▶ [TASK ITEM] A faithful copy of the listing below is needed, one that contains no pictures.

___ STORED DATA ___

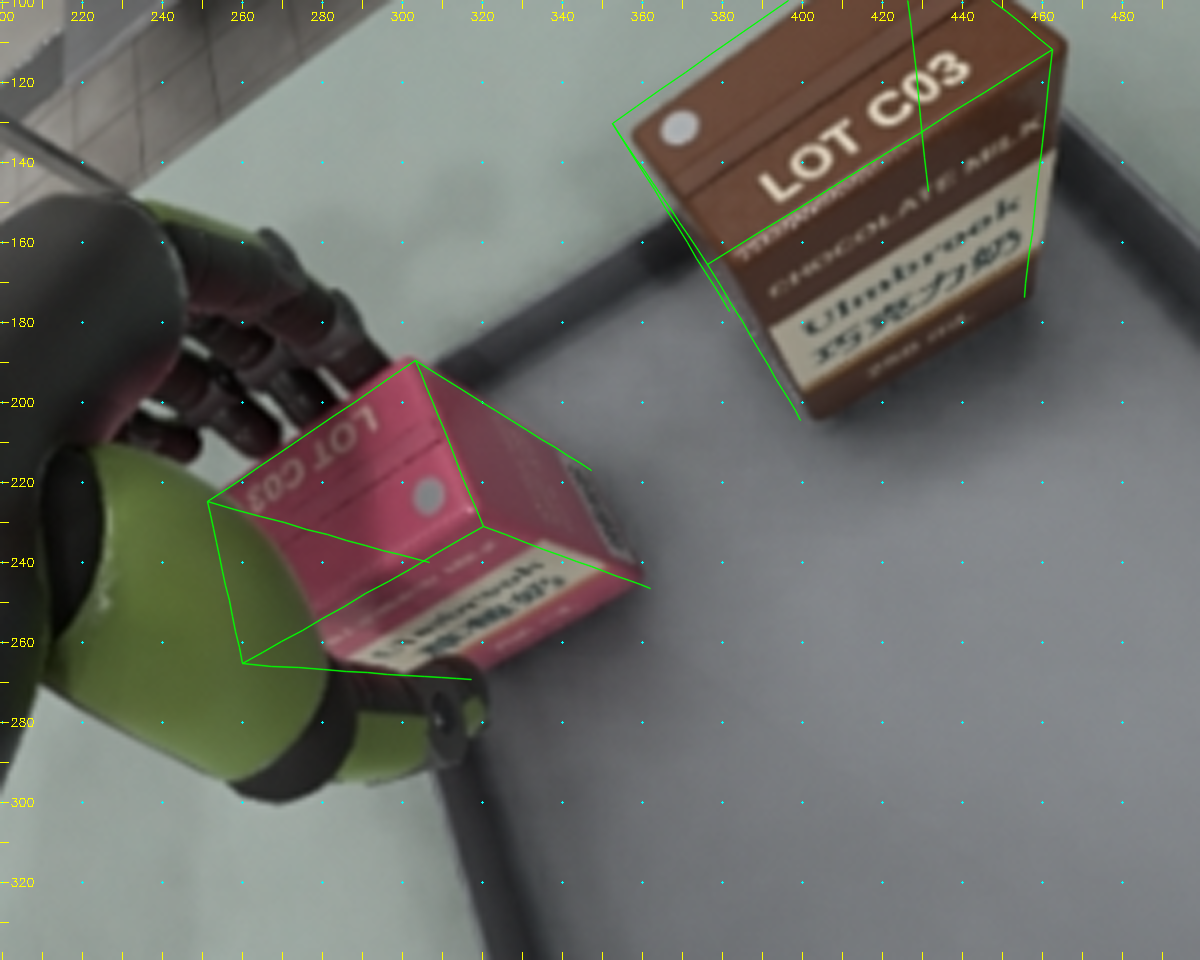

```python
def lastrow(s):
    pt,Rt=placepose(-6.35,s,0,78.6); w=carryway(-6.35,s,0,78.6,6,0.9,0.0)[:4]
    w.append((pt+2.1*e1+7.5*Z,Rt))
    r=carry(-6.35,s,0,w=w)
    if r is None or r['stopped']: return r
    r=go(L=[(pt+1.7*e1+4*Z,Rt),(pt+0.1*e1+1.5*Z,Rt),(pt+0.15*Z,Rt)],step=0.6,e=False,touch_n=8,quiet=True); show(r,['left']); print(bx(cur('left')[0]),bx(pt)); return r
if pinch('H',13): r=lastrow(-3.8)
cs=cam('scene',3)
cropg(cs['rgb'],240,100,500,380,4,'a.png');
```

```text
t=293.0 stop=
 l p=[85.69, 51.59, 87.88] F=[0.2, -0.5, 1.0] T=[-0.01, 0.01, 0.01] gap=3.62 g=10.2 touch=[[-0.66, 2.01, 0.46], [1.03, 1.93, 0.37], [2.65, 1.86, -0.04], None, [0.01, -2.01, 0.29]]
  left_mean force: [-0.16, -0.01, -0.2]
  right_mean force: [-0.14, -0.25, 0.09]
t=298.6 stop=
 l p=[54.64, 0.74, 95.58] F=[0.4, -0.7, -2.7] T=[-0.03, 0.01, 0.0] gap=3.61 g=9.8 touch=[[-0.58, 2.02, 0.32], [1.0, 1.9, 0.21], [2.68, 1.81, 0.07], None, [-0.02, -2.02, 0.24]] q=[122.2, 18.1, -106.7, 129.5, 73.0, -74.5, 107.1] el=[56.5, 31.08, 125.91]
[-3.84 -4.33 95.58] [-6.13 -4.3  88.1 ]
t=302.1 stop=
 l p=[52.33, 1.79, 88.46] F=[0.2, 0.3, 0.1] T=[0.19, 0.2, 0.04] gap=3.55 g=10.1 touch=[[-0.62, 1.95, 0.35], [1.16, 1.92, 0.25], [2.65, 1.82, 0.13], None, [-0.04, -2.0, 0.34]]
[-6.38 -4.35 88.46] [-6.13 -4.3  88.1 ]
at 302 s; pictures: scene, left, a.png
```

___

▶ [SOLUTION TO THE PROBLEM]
```python
def lastrow(s):
    pt,Rt=placepose(-6.35,s,0,78.6); w=carryway(-6.35,s,0,78.6,6,0.9,0.0)[:4]
    w.append((pt+2.1*e1+7.5*Z,Rt))
    r=carry(-6.35,s,0,w=w)
    if r is None or r['stopped']: return r
    r=go(L=[(pt+1.7*e1+4*Z,Rt),(pt+0.1*e1+1.5*Z,Rt),(pt+0.15*Z,Rt)],step=0.6,e=False,touch_n=8,quiet=True); show(r,['left']); print(bx(cur('left')[0]),bx(pt)); return r
if pinch('H',13): r=lastrow(-3.8)
cs=cam('scene',3)
cropg(cs['rgb'],240,100,500,380,4,'a.png');
```

```text
t=293.0 stop=
 l p=[85.69, 51.59, 87.88] F=[0.2, -0.5, 1.0] T=[-0.01, 0.01, 0.01] gap=3.62 g=10.2 touch=[[-0.66, 2.01, 0.46], [1.03, 1.93, 0.37], [2.65, 1.86, -0.04], None, [0.01, -2.01, 0.29]]
  left_mean force: [-0.16, -0.01, -0.2]
  right_mean force: [-0.14, -0.25, 0.09]
t=298.6 stop=
 l p=[54.64, 0.74, 95.58] F=[0.4, -0.7, -2.7] T=[-0.03, 0.01, 0.0] gap=3.61 g=9.8 touch=[[-0.58, 2.02, 0.32], [1.0, 1.9, 0.21], [2.68, 1.81, 0.07], None, [-0.02, -2.02, 0.24]] q=[122.2, 18.1, -106.7, 129.5, 73.0, -74.5, 107.1] el=[56.5, 31.08, 125.91]
[-3.84 -4.33 95.58] [-6.13 -4.3  88.1 ]
t=302.1 stop=
 l p=[52.33, 1.79, 88.46] F=[0.2, 0.3, 0.1] T=[0.19, 0.2, 0.04] gap=3.55 g=10.1 touch=[[-0.62, 1.95, 0.35], [1.16, 1.92, 0.25], [2.65, 1.82, 0.13], None, [-0.04, -2.0, 0.34]]
[-6.38 -4.35 88.46] [-6.13 -4.3  88.1 ]
at 302 s; pictures: scene, left, a.png
```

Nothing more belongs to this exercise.